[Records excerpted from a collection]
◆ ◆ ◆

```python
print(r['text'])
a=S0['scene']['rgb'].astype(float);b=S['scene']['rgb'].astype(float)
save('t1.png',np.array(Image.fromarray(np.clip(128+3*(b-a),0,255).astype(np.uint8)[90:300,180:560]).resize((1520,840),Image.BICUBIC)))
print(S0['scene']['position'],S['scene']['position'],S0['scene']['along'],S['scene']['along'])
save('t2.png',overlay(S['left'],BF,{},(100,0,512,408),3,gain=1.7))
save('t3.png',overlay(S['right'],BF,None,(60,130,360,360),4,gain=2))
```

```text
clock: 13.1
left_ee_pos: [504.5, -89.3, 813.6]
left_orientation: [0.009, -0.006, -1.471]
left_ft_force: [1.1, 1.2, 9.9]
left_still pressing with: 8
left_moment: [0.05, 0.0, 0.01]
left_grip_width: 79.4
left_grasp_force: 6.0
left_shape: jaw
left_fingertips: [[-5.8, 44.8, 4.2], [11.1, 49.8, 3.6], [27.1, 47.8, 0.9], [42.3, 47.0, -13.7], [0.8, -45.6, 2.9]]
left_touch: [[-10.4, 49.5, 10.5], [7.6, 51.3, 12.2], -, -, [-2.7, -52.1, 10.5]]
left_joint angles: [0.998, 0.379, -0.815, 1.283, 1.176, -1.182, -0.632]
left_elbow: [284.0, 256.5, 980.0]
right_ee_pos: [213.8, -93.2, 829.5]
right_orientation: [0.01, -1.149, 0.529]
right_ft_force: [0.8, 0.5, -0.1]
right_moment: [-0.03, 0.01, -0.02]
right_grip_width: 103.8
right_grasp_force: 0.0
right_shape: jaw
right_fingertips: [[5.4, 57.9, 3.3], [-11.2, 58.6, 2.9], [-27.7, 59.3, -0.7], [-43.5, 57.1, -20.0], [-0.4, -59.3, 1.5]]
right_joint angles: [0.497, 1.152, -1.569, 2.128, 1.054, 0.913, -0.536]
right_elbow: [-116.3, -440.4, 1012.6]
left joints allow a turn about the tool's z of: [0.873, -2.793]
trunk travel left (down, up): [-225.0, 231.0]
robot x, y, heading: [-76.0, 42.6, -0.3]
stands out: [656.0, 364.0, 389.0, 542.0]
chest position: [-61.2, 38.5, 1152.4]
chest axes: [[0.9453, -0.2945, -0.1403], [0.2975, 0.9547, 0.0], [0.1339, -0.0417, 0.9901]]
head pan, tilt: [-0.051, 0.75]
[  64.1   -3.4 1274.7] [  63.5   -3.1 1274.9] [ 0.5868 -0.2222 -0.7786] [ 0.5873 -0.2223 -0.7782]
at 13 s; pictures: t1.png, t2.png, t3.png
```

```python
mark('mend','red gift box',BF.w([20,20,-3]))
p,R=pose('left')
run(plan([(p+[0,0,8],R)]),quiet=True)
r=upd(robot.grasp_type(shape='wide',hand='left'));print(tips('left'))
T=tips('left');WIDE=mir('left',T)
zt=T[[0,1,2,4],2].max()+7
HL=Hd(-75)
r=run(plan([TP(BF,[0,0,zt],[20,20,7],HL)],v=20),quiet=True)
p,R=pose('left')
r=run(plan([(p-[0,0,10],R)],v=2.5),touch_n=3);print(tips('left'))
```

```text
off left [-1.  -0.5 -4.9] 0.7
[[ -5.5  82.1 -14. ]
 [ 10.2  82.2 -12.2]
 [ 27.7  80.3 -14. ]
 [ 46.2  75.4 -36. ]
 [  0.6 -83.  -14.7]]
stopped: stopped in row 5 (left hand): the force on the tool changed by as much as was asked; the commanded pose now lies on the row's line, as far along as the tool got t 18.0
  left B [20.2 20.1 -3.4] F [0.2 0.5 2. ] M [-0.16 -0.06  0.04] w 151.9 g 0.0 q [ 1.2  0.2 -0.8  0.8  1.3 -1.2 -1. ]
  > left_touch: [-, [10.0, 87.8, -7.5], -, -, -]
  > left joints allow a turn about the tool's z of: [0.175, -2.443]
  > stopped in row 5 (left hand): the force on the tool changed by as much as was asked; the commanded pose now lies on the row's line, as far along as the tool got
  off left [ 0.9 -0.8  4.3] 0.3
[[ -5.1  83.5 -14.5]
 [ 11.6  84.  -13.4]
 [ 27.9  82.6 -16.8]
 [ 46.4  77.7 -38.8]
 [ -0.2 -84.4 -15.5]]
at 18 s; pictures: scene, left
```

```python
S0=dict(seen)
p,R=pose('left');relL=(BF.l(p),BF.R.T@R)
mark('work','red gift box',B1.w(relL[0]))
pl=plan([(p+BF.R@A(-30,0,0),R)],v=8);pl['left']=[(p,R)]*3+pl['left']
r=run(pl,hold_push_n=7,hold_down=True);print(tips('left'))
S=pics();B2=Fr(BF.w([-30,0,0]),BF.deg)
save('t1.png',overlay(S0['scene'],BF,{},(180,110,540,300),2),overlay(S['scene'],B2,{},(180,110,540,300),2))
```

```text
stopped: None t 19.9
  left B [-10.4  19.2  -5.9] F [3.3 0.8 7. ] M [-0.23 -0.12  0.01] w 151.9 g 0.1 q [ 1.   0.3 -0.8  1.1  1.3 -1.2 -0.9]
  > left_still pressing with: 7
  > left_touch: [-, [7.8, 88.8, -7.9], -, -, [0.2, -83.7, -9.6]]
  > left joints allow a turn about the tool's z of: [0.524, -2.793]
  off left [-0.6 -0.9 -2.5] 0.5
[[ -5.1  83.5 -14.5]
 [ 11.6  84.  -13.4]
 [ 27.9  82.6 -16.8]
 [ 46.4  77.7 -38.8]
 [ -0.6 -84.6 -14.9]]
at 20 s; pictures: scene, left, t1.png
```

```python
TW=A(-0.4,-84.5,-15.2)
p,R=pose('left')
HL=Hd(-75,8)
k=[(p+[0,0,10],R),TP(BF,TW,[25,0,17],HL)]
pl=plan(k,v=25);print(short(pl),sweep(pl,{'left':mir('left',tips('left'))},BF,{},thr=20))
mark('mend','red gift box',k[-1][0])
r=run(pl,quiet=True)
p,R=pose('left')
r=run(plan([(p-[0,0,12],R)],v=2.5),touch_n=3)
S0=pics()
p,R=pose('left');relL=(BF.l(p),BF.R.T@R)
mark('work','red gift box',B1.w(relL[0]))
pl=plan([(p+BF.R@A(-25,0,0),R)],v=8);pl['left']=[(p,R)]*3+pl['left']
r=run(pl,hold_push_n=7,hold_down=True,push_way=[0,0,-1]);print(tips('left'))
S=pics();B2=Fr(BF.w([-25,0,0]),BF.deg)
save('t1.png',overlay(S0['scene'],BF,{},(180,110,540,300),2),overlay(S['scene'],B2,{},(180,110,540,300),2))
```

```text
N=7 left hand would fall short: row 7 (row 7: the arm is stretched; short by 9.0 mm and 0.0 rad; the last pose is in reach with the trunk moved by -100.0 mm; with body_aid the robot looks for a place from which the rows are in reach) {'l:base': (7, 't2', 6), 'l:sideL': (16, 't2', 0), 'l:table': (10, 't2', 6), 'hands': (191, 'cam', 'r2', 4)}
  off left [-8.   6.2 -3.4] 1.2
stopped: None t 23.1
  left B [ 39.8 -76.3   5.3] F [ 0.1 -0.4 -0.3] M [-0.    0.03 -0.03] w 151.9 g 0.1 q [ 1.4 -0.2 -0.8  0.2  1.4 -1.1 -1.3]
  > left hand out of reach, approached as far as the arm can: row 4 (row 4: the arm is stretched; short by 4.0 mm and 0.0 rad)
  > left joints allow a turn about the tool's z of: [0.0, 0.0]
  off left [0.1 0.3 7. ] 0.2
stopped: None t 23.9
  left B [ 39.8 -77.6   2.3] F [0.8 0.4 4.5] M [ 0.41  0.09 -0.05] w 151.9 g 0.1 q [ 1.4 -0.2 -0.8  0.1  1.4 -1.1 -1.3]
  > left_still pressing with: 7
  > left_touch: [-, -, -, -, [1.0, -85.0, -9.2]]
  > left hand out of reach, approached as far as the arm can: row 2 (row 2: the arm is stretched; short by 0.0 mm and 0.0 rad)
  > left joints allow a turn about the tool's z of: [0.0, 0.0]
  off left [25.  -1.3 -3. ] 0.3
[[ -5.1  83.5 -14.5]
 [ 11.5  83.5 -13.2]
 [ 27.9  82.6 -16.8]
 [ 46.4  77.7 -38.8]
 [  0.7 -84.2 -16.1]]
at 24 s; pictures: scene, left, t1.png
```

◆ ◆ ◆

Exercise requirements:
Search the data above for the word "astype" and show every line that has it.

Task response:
a=S0['scene']['rgb'].astype(float);b=S['scene']['rgb'].astype(float)
save('t1.png',np.array(Image.fromarray(np.clip(128+3*(b-a),0,255).astype(np.uint8)[90:300,180:560]).resize((1520,840),Image.BICUBIC)))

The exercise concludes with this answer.